Becoming a more robust leader

As the year draws to a close, many of us find ourselves reflecting on the year that has been.  In particular, our satisfaction with how we, and our working teams did over the past twelve months.   No doubt during this reflection there will be countless things that went really well, successes that should be celebrated in our own minds if nothing else.

However there may also have been occasions where things didn’t turn out as you’d hoped, the dice didn’t role in your favor or you responded in a way that tightens your stomach or makes you cringe when your memory even skims the edges of these situations.

The good news is, these occasions are a gift.  An opportunity.  For they offer us  the chance to be prepared for the future., to not only ensure that it never happens again but to have more responses, behavioral and verbal, available to in the moment.  You never have to react in a way that makes the situation worse, you never have to lose your temper with someone, you never have to blurt out an unthoughtful response again.. .. as long as you take the time and make the effort to mentally debrief the unfavorable or unsuccessful situation.

In a concept that Michael Grinder refers to as ‘Closing the Gap’, we each have the ability to train ourselves to be better able to ‘think on our feet’, should a similar situation occur.  It works best if you can wait until you are able to recall the event without feeling physically sick (for disastrous situations), and are able to breathe calmly while recalling what happened.  There are numerous disassociation techniques available from various bodies of knowledge such as Neurolinguistic Programming (NLP) that can help you do this.  For example, you could recall the situation while looking up at the ceiling, keeping your eyes high in your eye sockets – this helps you disconnect from your feelings around the event.

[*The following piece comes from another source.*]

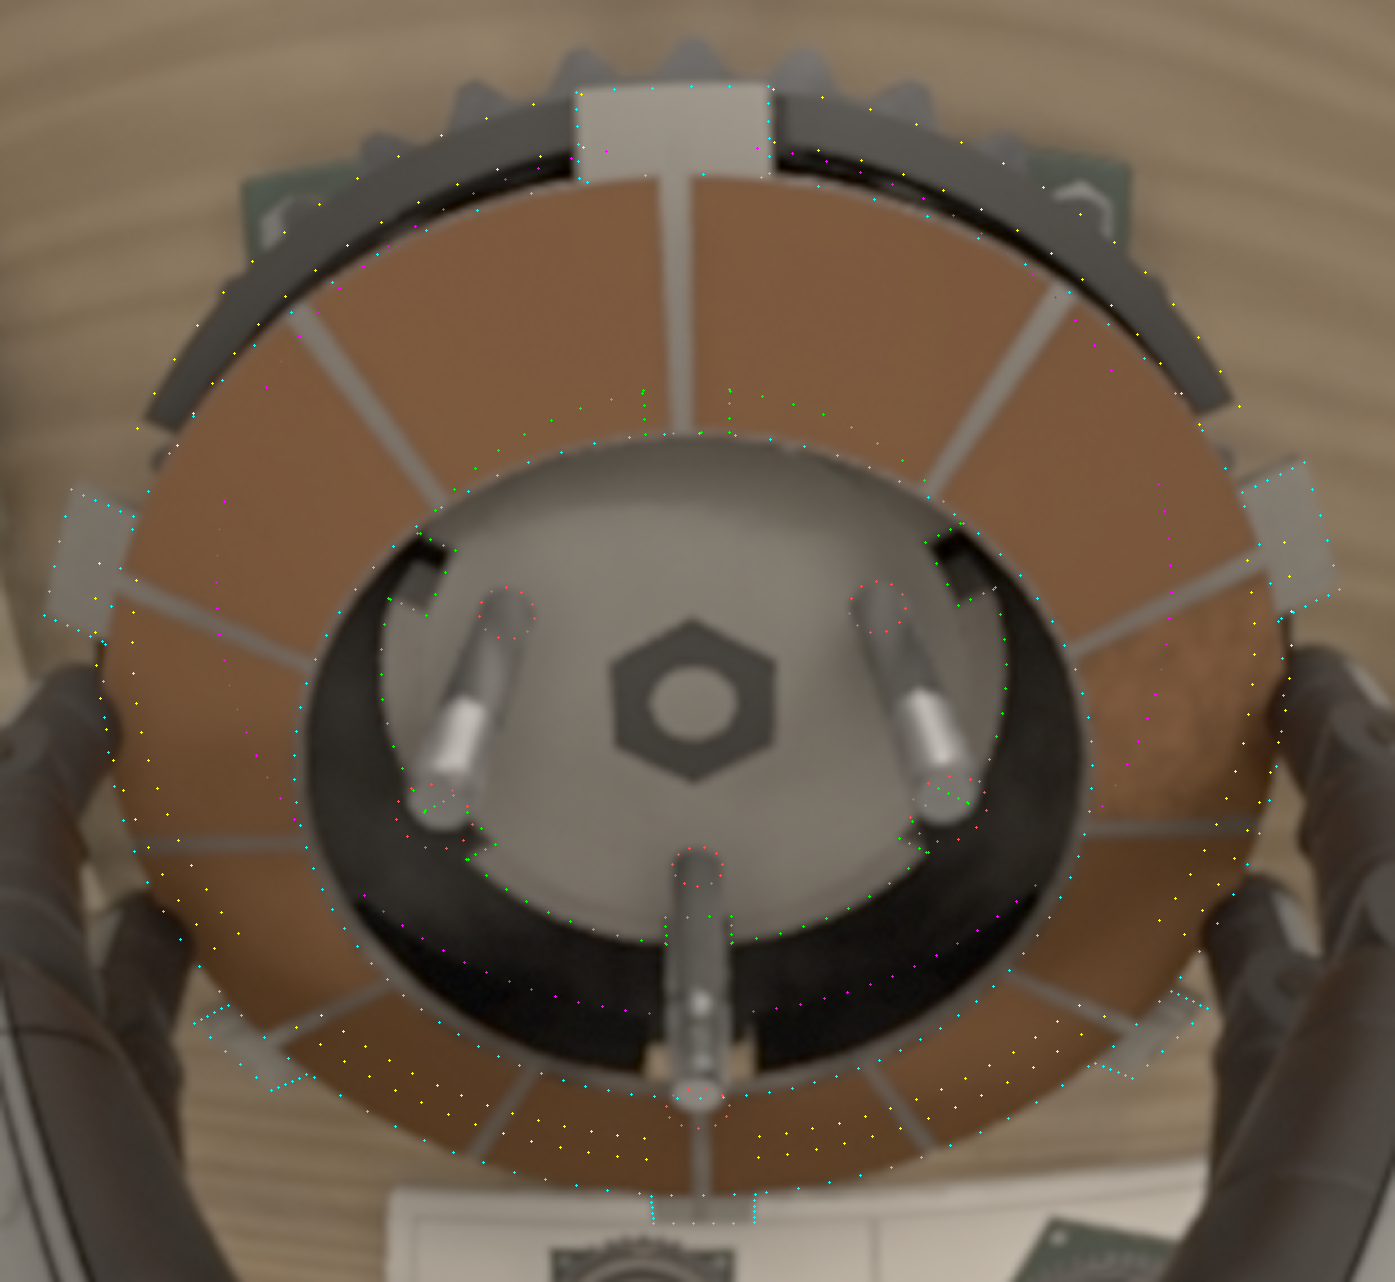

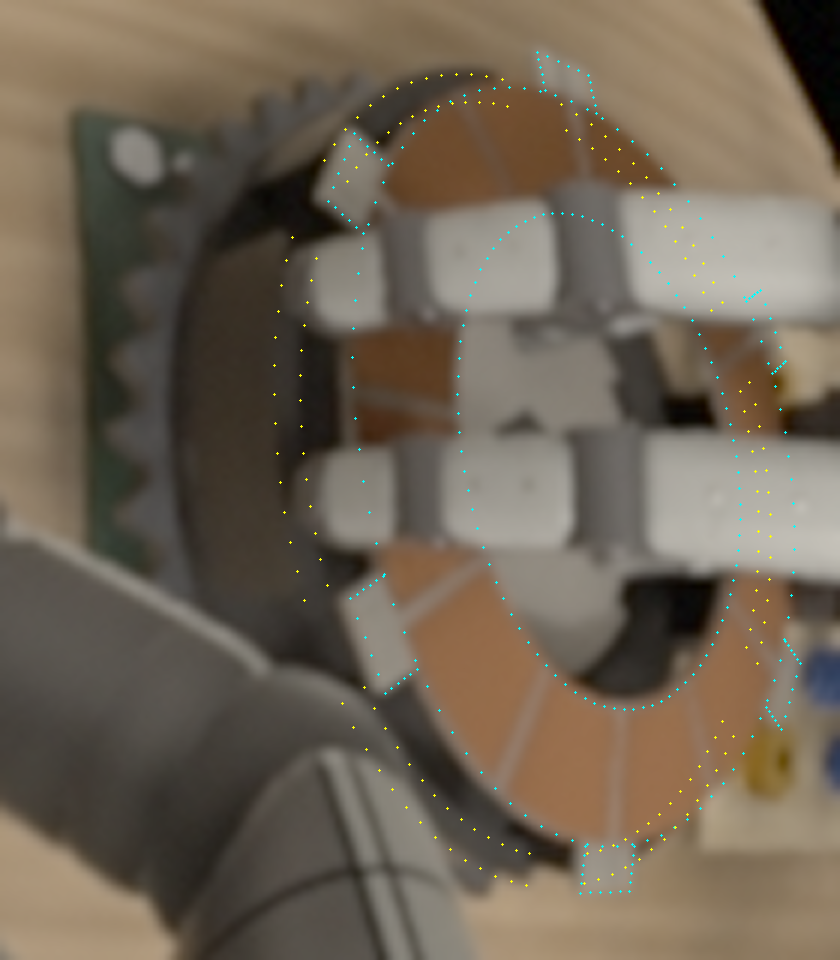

Once you are able to recall the situation with little negative emotion, come up with as many alternate ways that you could have handled the situation as possible.  By doing this, you are creating alternative routes for your brain to go to should a similar situation occur.  The lag time between when you are stuck for a response to when you have a wide range of responses available to you gets shorter and shorter, until you are able to think clearly and have lots of options for how to respond, in the moment.   Many leaders debrief a situation but stop at one alternative way to respond.  Try to come up with three.  By doing so, you are becoming a stronger, more robust leader.

Experience by itself doesn’t make us a better leader unless we consider and do something with it.  Taking the time to reflect in a constructive way on what didn’t go so well allows us develop and skill ourselves as leaders, especially if we are able to disconnect ourselves emotionally from the event as we review it.